Article in The Star, 24 September 2008 Print

 

What is the aim of the CLP examination?

The CLP examination is another gateway for legal practice in Malaysia. It is a professional examination designed to gauge whether candidates have reached an acceptable degree of competency to enable them to enter into the legal profession to practise. Thus candidates must be able to identify legal issues raised in the examination questions and advise on an appropriate legal recourse without going into an academic exercise or a discourse on the law.


What is the criterion adopted by the paper setters for the CLP examination?

As the primary aim of the examination is to equip candidates for legal practice the questions set are in the main current, relevant and applicable to legal practice.


What is the process involved after the examination?

The Legal Profession Qualifying Board (LPQB) does not seek to fail any candidate and the scripts are to be marked purely on the candidate's knowledge and merit is the only criteria.

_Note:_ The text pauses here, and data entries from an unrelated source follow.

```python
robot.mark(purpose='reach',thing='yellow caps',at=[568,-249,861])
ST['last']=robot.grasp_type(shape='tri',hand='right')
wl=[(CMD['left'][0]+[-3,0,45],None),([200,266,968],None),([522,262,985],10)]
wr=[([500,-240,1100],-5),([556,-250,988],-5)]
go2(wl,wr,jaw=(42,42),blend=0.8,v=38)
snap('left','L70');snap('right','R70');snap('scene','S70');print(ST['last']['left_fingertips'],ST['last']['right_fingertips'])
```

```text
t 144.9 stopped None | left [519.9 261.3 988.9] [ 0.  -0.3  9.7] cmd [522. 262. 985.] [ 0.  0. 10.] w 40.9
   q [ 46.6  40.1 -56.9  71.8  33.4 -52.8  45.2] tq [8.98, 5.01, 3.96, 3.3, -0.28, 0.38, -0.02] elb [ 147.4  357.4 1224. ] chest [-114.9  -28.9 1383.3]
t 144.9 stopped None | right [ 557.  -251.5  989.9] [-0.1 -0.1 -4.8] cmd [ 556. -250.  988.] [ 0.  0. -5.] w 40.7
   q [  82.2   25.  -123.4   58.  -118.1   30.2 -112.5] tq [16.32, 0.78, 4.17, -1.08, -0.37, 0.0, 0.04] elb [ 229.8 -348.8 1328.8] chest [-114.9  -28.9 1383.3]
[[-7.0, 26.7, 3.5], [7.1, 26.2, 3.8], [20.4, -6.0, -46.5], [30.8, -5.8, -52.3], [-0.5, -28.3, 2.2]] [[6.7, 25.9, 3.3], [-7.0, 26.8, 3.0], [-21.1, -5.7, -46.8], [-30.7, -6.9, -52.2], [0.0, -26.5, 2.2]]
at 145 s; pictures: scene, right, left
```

As long as the candidates are:

 

• Able to identify the issues of legal practice involved in a question;

• Able to apply the relevant law and/or procedure to the issues identified;

• Able to explore the legal issues with legal reasoning and analysis;

 

they ought to be given marks. In that respect the markers are reminded that the answer scheme is just a guide as it is not cast in stone and the markers are allowed to use their discretion when marking the scripts. The rationale for this procedure is that benefit must always be given to the candidate who is able to answer the question. In that regard it is also ensured that candidates who have answered illegibly are not penalized but attempts are genuinely made to ascertain what is written if not by the marker by another marker.

   

For several years there have been many criticisms hurled at the conduct of the CLP examination and the results of the examination. Amongst the criticisms are that candidates are failed on purpose, there is a racial quota to be met hence the percentage of passes is always low and also that although the examination is to equip candidates for legal practice but it turns out to be test of the candidates' memory function. What is your comment?

 

The LPQB does not have any racial quota in mind when it endorses the results of the CLP examination. It takes the marks given by markers who are legal experts in their respective fields as they are. The whole CLP examination is only based on one factor and it is MERIT and nothing else.

 

The examination is not a test of memory function by the candidates. It is the candidates who resort to regurgitation of information memorized by them. Those who fail are just unable to identify the legal and procedural issues raised in the examination questions and deal with them directly. More often the candidates have embarked on an academic exercise or a discourse on the law which is totally unrelated to legal practice. This has disabled the marker from awarding them a pass mark as the candidates fail to reach an acceptable standard for them to pass the examination so as to enable them to enter into the legal profession to practise.